La felicitación
La tarde del pasado sábado, 31 de enero, el papa León XIV compartió el almuerzo en los Jardines Vaticanos con una considerable delegación de peruanos, el país en el que fue misionero agustino y obispo en la diócesis de Chiclayo. La excusa de este encuentro fue la bendición de un mosaico dedicado a la Virgen María con distintas advocaciones y de una estatua de santa Rosa de Lima.
En su intervención destacó que “este gesto renueva los profundos lazos de fe y amistad que unen al Perú —como saben un país tan querido para mí— con la Santa Sede”. Ante los obispos que han tenido la visita ‘ad limina’, bajo una intensa lluvia, agradeció a los artistas responsables del mosaico y la escultura. Pero no fue la única felicitación. León XIV aprovechó para recordar “a toda la familia salesiana, justo en este día la fiesta de san Juan Bosco, estamos aquí reunidos, y los felicitamos a todos ellos”. “Que la Virgen María y todos los santos intercedan en nuestro camino hacia la Patria celestial”, señaló al final de su intervención antes de bendecir a todos los presentes.
Las bienaventuranzas
Esa misma tarde, las celebraciones de la eucaristía del domingo contaban con unas lecturas sugerentes para acercarse a la figura de san Juan Bosco. Las lecturas nos recogen un camino hacia la felicidad que rompe con la lógica del mundo, un camino que Don Bosco recorrió paso a paso. En la primera lectura, el profeta Sofonías lanza una invitación: “Buscad al Señor, todos los humildes de la tierra”. Y promete que Dios dejará un “resto”, un pueblo pobre y humilde que confiará en el nombre del Señor.
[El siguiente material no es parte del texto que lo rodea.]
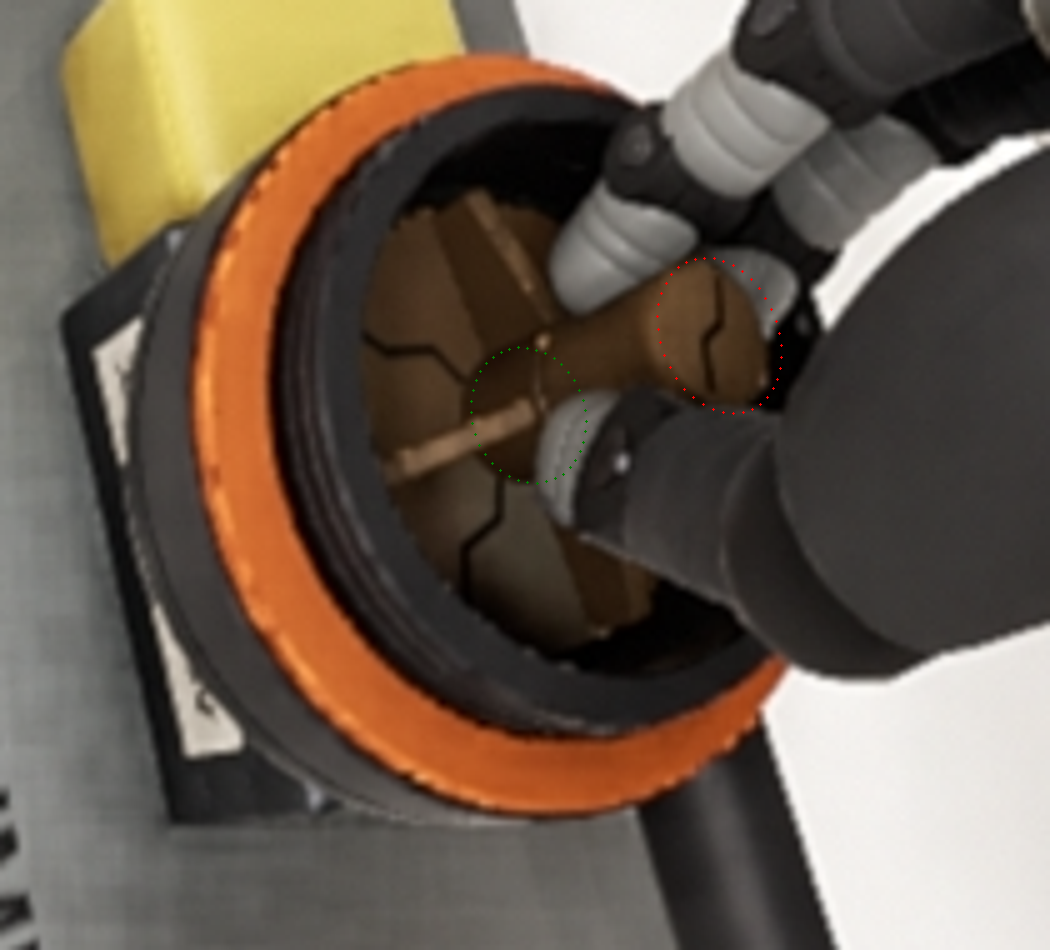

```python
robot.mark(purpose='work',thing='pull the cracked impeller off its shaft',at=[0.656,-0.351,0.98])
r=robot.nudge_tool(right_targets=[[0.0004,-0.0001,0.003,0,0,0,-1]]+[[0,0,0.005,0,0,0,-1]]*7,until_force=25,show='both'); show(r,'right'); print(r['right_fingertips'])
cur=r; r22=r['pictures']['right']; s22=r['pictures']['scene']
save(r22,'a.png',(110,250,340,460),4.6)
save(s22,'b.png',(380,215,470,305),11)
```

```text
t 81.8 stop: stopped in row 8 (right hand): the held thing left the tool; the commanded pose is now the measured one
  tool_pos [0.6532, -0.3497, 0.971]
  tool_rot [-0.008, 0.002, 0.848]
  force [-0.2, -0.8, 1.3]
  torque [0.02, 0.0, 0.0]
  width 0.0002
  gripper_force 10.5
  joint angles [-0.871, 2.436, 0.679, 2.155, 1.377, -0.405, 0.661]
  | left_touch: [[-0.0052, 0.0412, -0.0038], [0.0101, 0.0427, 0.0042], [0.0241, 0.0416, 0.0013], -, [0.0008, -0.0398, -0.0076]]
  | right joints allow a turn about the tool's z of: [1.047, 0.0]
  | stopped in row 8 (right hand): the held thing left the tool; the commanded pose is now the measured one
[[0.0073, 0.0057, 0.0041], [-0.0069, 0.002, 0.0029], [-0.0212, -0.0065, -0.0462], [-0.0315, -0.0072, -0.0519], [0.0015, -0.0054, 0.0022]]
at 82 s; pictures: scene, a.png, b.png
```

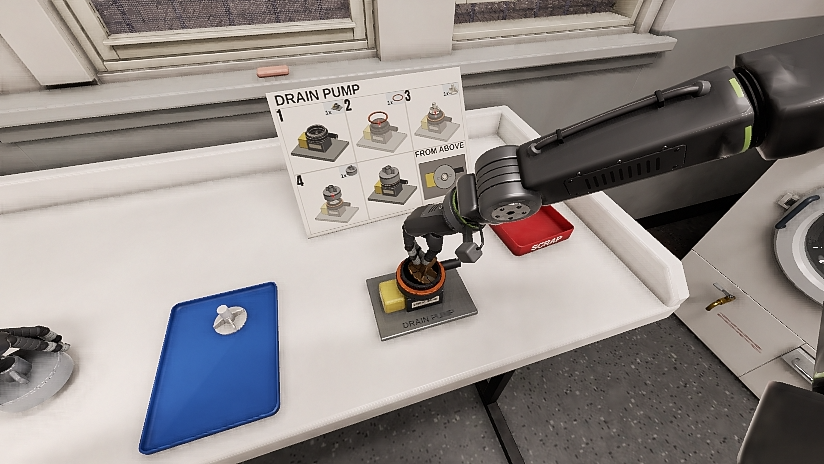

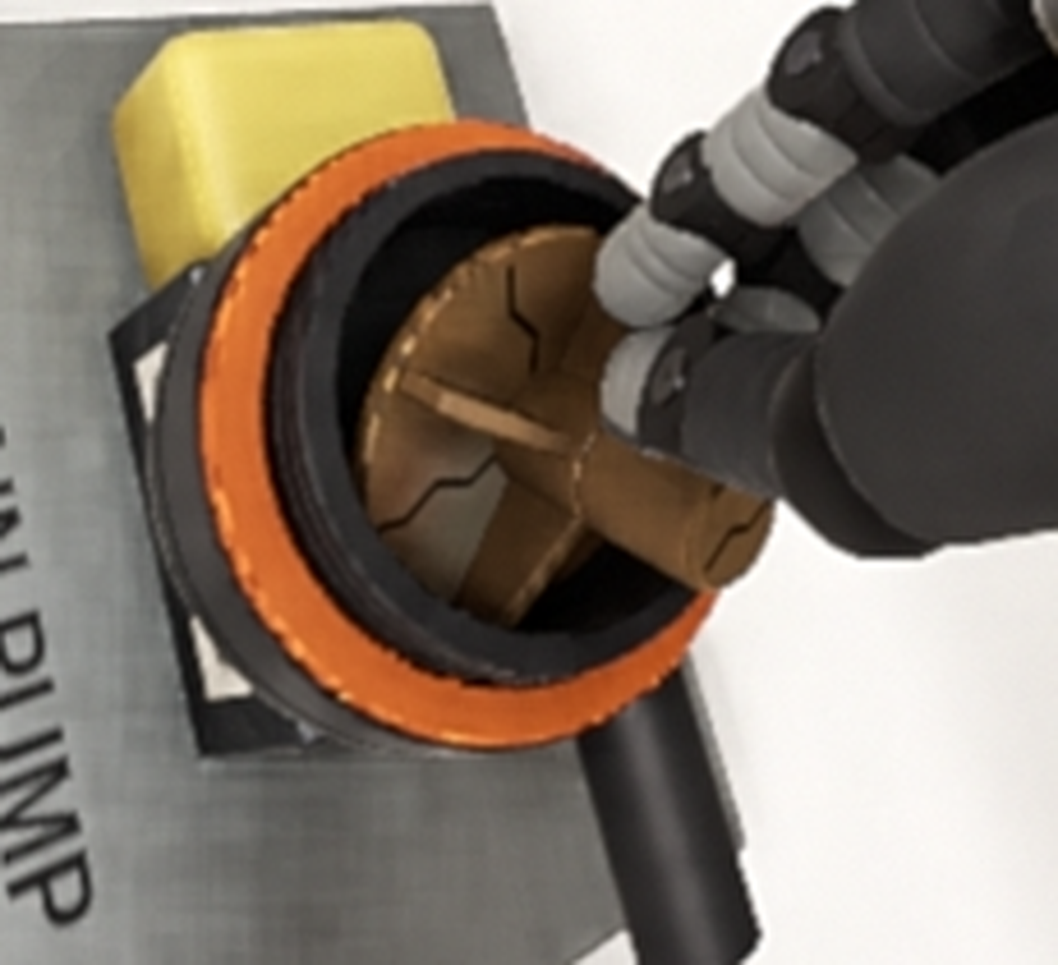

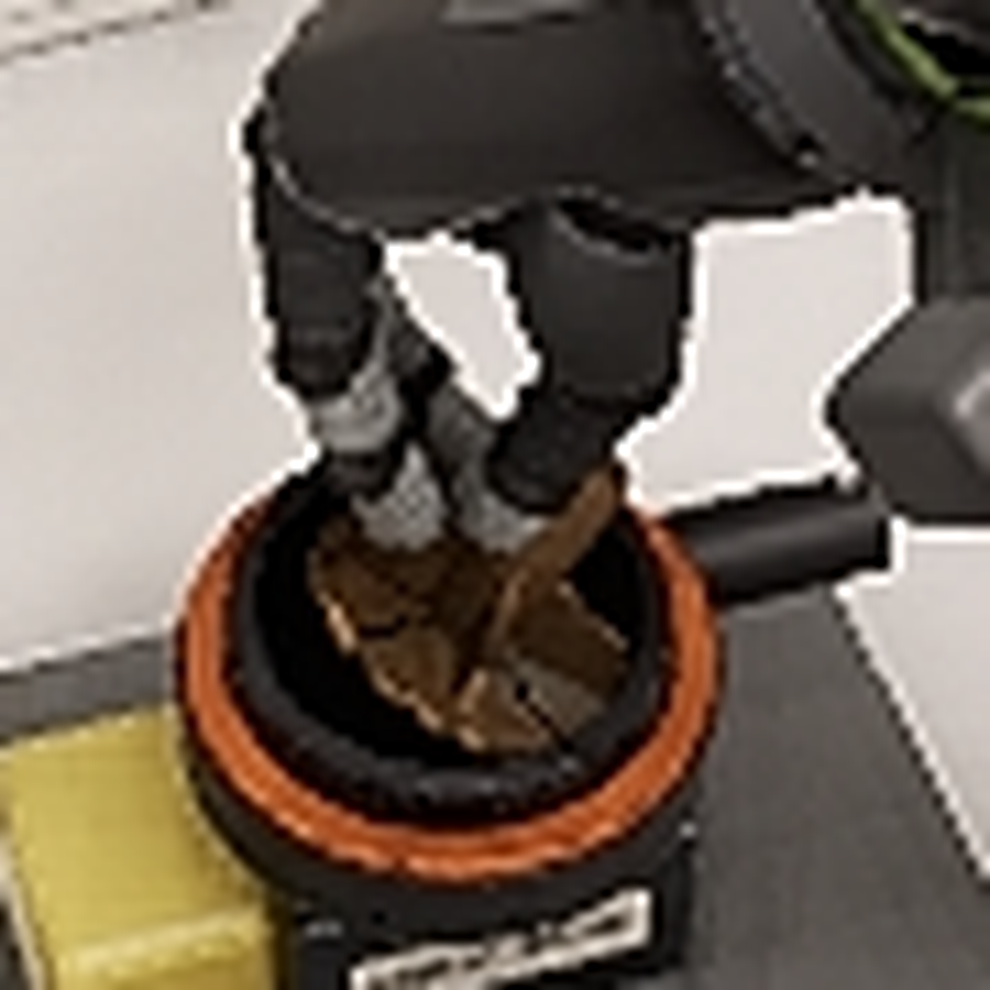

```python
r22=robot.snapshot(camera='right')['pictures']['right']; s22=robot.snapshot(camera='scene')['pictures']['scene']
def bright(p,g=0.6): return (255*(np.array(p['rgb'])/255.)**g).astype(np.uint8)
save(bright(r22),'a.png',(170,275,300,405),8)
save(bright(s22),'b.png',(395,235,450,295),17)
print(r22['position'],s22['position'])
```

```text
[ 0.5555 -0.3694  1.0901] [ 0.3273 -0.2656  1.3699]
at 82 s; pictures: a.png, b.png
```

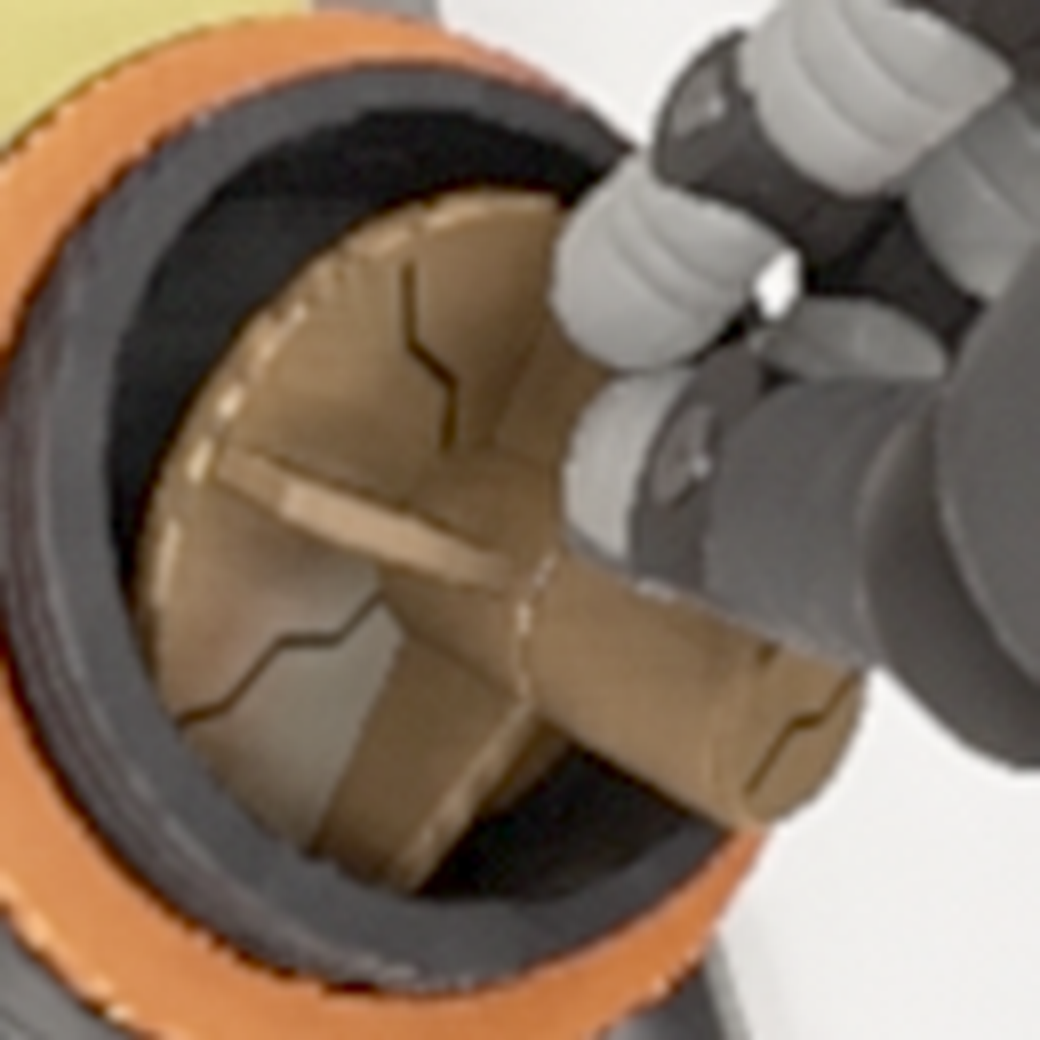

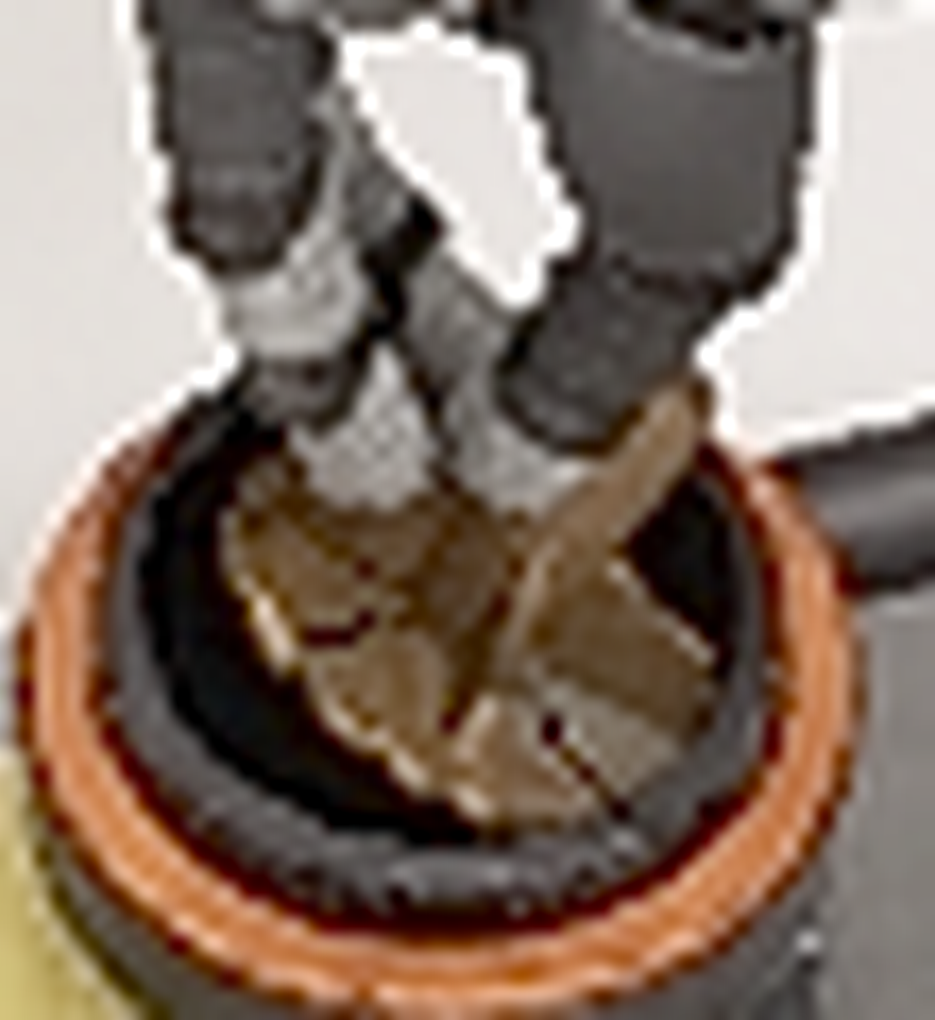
Luego, san Pablo, escribiendo a los Corintios nos dice algo provocador: “Fijaos en vuestra asamblea, no hay muchos sabios, ni muchos poderosos… Dios ha escogido lo débil del mundo para confundir a lo fuerte”. ¿No es esta la historia de Juanito Bosco? Pensemos en ese niño campesino, de aldea, huérfano de padre, pobre, sin recursos, que soñaba con ser sacerdote. A los ojos del mundo, Juanito no era “nadie”. No tenía apellidos nobles, ni dinero. Pero Dios, como dice san Pablo, escogió lo que no cuenta para realizar una obra inmensa.
A esto se suma que Don Bosco entendió como hacer vida el evangelio de las bienaventuranzas. Su gran obsesión era la felicidad de sus muchachos. DE hecho escribió: “Uno solo es mi deseo: veros felices en el tiempo y en la eternidad”. Por eso, podemos decir que Don Bosco tradujo las Bienaventuranzas al lenguaje de los jóvenes:
- Dichosos los limpios de corazón: Don Bosco nos enseñó que la pureza no es una represión, sino una energía que nos permite ver a Dios y amar a los demás con libertad, sin poseerlos.
- Dichosos los que trabajan por la paz: En el Turín de la revolución industrial, lleno de odio y violencia, Don Bosco fue un constructor de paz, sacando a los chicos de la cárcel y dándoles un oficio y dignidad.
- Dichosos los mansos: Aquí está el secreto del Sistema Preventivo. No con golpes, no con gritos, sino con la amorevolezza, con la mansedumbre, con la caridad pastoral.
Para Don Bosco, ser santo no era hacer cosas raras ni sufrir inútilmente. Ser santo era estar siempre alegres haciendo el bien. Y las Bienaventuranzas son el mapa de esa alegría. San Juan Bosco fue ese hombre “pobre en el espíritu” que heredó la tierra; la tierra de los corazones de los jóvenes.